Quando questa donna, piena di speranza e di fiducia, tocca il lembo del mantello di Gesù, essa sente immediatamente che il flusso di sangue si arresta e che la salute e la vita ritornano nel suo corpo infermo. Risulta molto illuminante ciò che segue nel racconto: Gesù si volta verso la folla per chiedere chi l’ha toccato, e alla reazione stupita dei suoi discepoli i quali gli fanno notare che è quasi schiacciato da tutte le parti dalla gente, risponde: «Qualcuno mi ha toccato. Ho sentito che una forza è uscita da me» (Lc 8,46). È possibile che questa frase non sia testualmente sua, ma che esprima piuttosto la certezza acquisita a poco a poco dai discepoli circa la presenza in lui di questa energia divina che, uscendo dalla sua persona, comunicava vita sconfiggendo la morte. Ma una cosa è certa: tale convinzione si fondava su qualcosa di molto concreto da essi colto a contatto con lui. Poco dopo, infatti, il racconto culmina nella scena in cui egli si incontra faccia a faccia con la figlia di Giairo ormai morta, e con la stessa energia, prendendola per mano, le dice: «Talità kum, che significa: Fanciulla, io ti dico, alzati» (Mc 5,41). E la ragazza si alzò viva e fu restituita alla gioia dei suoi.
Gli antecedenti biblici
Le prime comunità cristiane arrivarono presto a riconoscere, in questa energia divina vivificante che sgorgava da Gesù e produceva tali effetti sorprendenti, la manifestazione dello Spirito di Dio che avevano imparato a conoscere dalla tradizione biblica. Solo che ora lo vedevano in una luce nuova e nella sua piena manifestazione.
Il termine «spirito» (ruah), con il quale tutta la Bibbia lo designa, proveniva originariamente dall’esperienza del popolo ebraico a contatto con la natura. Comportava diversi significati. Significava anzitutto il vento, da quello leggero alla bufera violenta, che dai contadini veniva ricondotto a Dio come creatore e conservatore di tutte le cose (Gen 1,2; 1 Re 18,45; Sal 33,6; ecc.); ma significava anche il soffio vitale degli esseri viventi, il respiro, la vita, e in quanto tale veniva considerato una proprietà di Dio (Gen 2,7).
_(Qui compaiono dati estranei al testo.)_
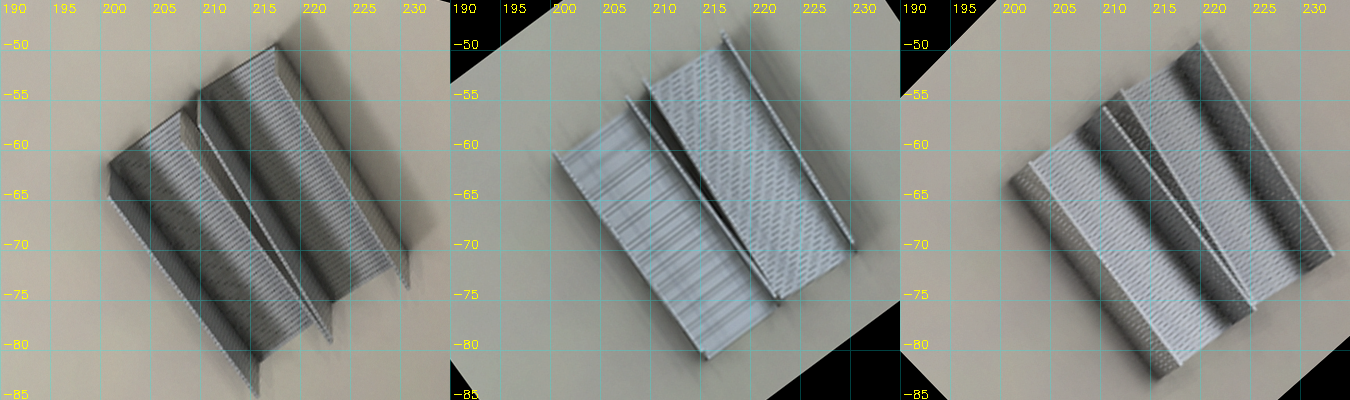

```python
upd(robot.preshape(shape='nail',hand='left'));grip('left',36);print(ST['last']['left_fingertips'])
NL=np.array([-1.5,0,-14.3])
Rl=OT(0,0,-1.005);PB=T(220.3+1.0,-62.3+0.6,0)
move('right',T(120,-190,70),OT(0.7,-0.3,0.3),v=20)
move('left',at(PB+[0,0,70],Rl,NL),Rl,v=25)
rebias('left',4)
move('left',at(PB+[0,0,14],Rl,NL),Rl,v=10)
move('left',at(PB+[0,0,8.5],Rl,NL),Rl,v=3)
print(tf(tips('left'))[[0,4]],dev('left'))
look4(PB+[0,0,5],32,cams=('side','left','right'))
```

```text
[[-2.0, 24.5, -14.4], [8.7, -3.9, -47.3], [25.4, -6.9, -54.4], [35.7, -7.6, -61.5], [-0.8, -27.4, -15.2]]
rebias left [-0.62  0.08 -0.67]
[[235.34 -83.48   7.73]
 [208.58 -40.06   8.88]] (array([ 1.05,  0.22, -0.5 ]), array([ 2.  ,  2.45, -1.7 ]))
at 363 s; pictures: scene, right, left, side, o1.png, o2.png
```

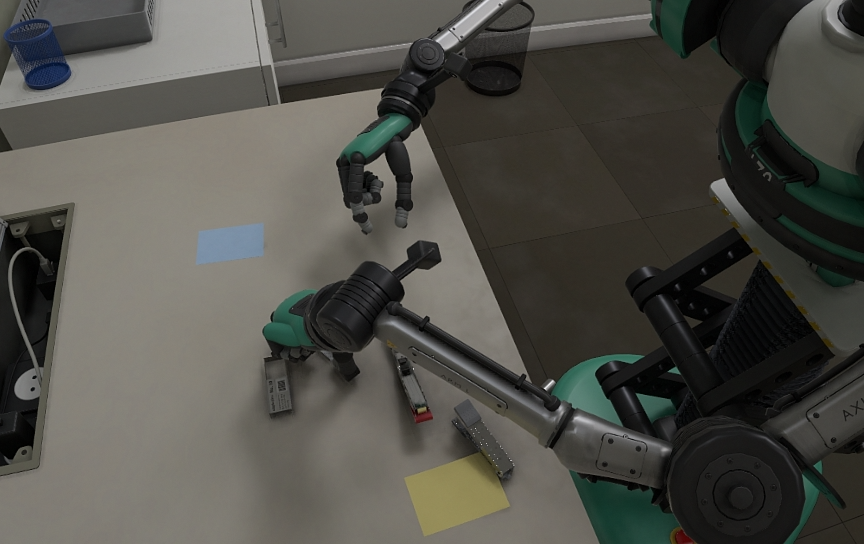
Trasferito dall’esperienza del mondo alla sfera divina, era inteso come potenza divina invisibile che tuttavia vivificava tutto (Sap 1,7; Sal 139,7), cioè l’intimità dell’uomo e la storia del popolo.
Gli studiosi della Bibbia fanno rilevare che il modo in cui il popolo dell’Antico Testamento intendeva lo Spirito di Dio andò maturando lentamente lungo la sua storia. Nei primi tempi, ai tempi dei Giudici, ossia appena iniziato il processo di assestamento nella terra della promessa, pensava che lo Spirito di Dio conferiva a quegli uomini e donne scelti una particolare forza fisica per la salvezza del popolo stesso (Gdc 13,25; 14,6.19; 15,14), forza che li rendeva atti alle imprese belliche con cui il popolo riconquistava la sua libertà dopo averla perduta (Gdc 3,10; 6,34; ecc.).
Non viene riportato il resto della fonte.